L’amphi B : Bienvenue au
club !
Les cours de Licence étaient plus détendus que ceux du
SPCN et, pour mon plus grand bonheur, consacrés uniquement aux Sciences
Naturelles.
Les cours se passaient dans l’amphi B
Un bon vieil amphi patiné par le temps qui en avait vu
d’autres.
Je le connaissais déjà.
C’est là que se tenaient les séances de la Société d’Histoire
Naturelle d’Afrique du Nord. J’y assistais assez régulièrement ce qui
m’avait permis d’apercevoir ou même de rencontrer quelques unes des
gloires « historiques », certaines toujours alertes, des fameux
naturalistes de l’Ecole d’Alger : Seurat, Rose, le Père Maire, Edmond
Sergent. Et c’est vrai que, nonagénaires pour la plupart, ils étaient
impressionnants, ces Pères fondateurs.
L’amphi B appartenait au premier carré des bâtiments de
Sciences Nat qui avaient connu Trolard et Trabut. Il épousait la
descente de l’escalier déjà décrit (1), à l’ombre des dragonniers
séculaires. On y accédait par deux paliers intermédiaires, un en haut,
un en bas, correspondant aux portes de l’amphi. Les étudiants s’y
agglutinaient aux intercours.
Un troisième palier, un peu plus haut accueillait une
pissotière vétuste mais bien commode dont les installations (au grand
déplaisir des malheureuses filles) semblaient dater de l’époque turque.
En haut des escaliers le coin du mur portait une vieille
inscription au pochoir en rouge délavé « Amphi B » avec une flèche
descendante, débouchant droit sur cette pissotière, ce qui nous faisait
sourire.
Par amalgame on désignait familièrement cet escalier :
L’escalier B.
L’atmosphère de l’amphi B n’avait plus rien à voir avec
celle de l’amphi C.
C’était une case tribale ; un club d’habitués.
Courtoisie feutrée et langage « soft » entre les « élus »
et rapports confiants, sans barrière inutile, entre le conférencier et
sa salle. En bref on devenait grands !

Je n’ai que cette mauvaise
photo de l’amphi B, juste avant l'arrivée du prof,
mais je vous la présente quand même ;
certains reconnaîtront l'amphi, et, peut-être, s’y reconnaîtront.
Les mâchoires de Francis
Bernard
La première année (1957-58) c’était encore les « grands »
certificats : au programme toute la Zoologie.
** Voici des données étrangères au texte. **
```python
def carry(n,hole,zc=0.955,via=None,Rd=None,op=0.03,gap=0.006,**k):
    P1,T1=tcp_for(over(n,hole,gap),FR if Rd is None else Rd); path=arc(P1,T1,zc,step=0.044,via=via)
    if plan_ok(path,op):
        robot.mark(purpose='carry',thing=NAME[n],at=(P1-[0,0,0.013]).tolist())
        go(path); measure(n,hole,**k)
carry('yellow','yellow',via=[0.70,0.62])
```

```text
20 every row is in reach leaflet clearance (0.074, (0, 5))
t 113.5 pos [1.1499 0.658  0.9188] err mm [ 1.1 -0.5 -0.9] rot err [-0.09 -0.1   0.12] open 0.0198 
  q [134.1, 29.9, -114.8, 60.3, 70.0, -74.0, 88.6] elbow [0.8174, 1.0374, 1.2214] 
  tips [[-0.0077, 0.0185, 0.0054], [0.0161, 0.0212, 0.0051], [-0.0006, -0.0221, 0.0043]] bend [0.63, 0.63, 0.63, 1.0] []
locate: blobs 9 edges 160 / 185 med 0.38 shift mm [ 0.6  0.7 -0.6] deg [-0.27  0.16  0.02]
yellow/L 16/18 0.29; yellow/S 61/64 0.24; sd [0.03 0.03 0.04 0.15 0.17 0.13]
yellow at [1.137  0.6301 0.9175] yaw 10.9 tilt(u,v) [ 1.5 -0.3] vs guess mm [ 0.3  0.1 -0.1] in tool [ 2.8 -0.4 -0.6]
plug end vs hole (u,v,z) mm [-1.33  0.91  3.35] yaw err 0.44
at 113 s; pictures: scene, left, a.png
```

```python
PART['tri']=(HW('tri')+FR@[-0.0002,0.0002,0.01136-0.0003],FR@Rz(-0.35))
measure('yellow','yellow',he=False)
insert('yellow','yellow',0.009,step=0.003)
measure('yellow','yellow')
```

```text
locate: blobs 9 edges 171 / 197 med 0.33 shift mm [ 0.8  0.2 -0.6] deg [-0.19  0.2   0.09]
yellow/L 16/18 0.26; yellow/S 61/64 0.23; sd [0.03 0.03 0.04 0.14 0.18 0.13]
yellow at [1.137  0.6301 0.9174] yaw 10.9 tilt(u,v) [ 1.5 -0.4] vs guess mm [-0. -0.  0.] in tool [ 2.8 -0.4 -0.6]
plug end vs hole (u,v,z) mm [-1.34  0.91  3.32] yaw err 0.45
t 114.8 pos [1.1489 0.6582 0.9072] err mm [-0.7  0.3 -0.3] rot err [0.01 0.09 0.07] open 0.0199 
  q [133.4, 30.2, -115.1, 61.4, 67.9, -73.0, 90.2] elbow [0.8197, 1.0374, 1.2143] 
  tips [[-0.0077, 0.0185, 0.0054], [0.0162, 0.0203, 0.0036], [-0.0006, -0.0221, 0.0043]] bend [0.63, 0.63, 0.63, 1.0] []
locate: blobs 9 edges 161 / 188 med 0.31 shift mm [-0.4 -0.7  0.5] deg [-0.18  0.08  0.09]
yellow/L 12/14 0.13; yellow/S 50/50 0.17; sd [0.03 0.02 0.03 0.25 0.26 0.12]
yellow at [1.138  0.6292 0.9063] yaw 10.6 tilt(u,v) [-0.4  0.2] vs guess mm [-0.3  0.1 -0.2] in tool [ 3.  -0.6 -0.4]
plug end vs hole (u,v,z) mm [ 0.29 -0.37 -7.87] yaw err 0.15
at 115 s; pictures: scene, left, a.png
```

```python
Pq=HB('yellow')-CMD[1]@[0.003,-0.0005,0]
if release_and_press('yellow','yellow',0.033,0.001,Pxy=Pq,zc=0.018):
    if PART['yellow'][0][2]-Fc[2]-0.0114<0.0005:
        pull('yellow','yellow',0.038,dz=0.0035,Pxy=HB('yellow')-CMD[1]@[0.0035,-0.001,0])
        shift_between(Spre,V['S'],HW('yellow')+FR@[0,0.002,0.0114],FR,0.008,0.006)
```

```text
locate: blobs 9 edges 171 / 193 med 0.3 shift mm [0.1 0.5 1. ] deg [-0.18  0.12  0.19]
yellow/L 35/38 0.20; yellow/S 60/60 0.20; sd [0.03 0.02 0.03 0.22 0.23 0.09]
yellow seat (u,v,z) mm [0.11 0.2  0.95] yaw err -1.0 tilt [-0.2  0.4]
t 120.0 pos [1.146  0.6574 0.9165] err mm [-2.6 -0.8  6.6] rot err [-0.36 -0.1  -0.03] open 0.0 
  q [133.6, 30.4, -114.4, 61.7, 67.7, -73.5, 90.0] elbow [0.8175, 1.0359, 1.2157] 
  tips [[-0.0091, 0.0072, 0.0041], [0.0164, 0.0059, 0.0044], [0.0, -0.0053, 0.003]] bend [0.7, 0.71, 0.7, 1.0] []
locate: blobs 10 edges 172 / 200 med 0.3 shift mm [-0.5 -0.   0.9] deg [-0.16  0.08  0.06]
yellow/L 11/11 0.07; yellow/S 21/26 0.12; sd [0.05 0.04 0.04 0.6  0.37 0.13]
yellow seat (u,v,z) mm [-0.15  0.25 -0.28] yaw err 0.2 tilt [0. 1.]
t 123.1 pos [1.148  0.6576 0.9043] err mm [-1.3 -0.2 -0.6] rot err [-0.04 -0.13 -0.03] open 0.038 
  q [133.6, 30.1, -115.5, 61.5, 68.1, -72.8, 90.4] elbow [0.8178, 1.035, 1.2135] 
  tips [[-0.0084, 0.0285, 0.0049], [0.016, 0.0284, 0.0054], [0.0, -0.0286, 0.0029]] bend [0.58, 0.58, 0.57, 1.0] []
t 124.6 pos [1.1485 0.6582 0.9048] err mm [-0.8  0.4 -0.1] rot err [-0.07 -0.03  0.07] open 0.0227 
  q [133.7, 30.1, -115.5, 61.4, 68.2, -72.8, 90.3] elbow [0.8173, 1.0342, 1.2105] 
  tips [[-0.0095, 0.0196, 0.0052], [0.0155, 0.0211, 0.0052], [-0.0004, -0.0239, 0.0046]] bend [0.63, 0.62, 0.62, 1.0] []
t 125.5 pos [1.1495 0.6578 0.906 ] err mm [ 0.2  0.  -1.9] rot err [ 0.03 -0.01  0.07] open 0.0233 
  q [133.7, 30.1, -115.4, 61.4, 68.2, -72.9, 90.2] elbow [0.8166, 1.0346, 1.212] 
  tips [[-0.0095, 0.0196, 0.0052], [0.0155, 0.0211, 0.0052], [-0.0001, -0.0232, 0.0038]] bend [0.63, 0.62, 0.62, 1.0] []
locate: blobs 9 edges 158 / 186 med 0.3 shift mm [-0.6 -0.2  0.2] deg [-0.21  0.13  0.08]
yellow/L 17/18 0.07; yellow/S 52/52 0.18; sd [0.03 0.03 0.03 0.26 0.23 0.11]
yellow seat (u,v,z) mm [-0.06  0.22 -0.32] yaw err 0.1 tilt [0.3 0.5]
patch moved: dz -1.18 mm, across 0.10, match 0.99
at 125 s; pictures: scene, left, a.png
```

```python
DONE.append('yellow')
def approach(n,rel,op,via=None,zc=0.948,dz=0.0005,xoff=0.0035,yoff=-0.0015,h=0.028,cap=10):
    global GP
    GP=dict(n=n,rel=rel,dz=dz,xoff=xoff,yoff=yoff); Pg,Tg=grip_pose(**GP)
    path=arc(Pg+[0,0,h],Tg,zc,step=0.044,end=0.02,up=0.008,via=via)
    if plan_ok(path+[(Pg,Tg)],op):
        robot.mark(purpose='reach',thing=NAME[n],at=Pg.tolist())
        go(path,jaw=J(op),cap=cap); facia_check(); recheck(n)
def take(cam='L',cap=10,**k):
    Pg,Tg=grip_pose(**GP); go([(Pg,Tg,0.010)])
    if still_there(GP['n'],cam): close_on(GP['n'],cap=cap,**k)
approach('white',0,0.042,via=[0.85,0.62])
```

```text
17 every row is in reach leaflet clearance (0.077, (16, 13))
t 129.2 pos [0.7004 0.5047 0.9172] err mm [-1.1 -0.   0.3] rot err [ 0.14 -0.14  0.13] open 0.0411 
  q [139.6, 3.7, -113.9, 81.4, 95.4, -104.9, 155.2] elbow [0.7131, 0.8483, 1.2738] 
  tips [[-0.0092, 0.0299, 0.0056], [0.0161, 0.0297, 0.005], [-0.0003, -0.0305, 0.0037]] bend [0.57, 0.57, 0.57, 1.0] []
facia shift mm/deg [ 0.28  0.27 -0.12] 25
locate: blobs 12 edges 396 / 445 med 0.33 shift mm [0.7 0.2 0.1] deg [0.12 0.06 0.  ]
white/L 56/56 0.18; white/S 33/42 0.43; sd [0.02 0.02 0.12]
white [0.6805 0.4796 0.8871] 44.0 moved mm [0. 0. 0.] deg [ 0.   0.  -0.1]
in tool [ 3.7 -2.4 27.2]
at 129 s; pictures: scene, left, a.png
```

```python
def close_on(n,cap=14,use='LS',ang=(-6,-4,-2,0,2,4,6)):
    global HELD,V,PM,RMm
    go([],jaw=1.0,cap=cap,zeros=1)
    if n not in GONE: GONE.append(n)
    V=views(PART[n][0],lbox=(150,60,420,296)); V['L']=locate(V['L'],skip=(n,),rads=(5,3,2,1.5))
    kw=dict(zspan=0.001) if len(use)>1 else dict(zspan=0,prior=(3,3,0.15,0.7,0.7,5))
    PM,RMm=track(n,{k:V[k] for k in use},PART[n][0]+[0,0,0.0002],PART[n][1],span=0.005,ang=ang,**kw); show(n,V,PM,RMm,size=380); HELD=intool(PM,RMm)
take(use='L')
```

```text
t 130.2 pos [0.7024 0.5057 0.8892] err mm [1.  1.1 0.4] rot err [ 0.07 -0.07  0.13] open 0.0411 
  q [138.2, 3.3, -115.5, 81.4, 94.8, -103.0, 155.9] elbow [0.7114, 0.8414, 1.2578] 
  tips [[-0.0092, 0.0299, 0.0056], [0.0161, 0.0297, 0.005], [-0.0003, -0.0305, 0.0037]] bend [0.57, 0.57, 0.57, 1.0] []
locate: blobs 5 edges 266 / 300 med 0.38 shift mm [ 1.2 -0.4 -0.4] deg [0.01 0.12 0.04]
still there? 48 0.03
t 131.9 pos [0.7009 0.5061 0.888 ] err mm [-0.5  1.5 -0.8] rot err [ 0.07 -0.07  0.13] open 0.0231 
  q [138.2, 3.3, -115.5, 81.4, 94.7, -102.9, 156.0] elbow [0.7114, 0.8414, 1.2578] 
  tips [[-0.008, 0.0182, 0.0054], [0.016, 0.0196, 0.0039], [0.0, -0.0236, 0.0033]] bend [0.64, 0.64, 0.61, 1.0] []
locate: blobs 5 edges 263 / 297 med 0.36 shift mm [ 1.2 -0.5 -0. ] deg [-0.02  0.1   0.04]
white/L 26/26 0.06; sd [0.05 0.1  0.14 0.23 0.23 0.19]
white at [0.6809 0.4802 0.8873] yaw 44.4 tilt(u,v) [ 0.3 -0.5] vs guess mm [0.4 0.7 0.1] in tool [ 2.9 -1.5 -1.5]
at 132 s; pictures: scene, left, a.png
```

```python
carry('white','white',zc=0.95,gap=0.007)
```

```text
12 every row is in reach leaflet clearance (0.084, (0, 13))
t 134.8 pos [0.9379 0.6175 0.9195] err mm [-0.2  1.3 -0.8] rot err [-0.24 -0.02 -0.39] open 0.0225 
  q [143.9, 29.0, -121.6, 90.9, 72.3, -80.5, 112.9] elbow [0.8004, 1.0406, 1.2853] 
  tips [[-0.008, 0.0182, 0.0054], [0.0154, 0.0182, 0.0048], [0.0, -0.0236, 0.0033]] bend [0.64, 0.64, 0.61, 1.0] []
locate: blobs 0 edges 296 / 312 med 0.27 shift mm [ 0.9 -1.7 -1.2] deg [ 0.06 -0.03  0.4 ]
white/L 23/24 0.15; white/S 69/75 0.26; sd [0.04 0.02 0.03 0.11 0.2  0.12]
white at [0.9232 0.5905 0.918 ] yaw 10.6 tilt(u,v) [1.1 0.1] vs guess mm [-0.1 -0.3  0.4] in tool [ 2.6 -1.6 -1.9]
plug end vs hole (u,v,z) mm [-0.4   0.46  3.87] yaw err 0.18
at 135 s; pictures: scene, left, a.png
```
Bon, j’étais là
précisément pour ça.
Les crustacés avec Durchon (lumineux, comme d’habitude),
les oiseaux avec Amouriq (avec une belle collection à dessiner en TP,
dans la petite salle pleine de vestiges d’un autre âge, avec une dent de
poisson-scie accrochée au mur), les coelentérés, les échinodermes et
les tuniciers avec Hollande, redoutablement intelligent, mais d’un
contact assez particulier.
Bernard nous fit d’abord une suite de cours bien tournés
et intéressants sur l’évolution générale des vertébrés et leur
adaptation aux milieux spéciaux (aquatique et désertique) puis, hélas,
se consacra à sa dernière marotte, l’évolution des formules dentaires de
mammifères.
L’horreur !
Des heures et des heures de quenottes et de mâchoires
insipides, se succédant détail après détail, les unes derrière les
autres, en commençant par celles des fossiles, reconstituées par
extrapolation douteuse, au départ de fragments informes qui nous
semblaient plus que suspects !…
Inavalable !
Heureusement Denise Coustaut, Assistante de « Tonton »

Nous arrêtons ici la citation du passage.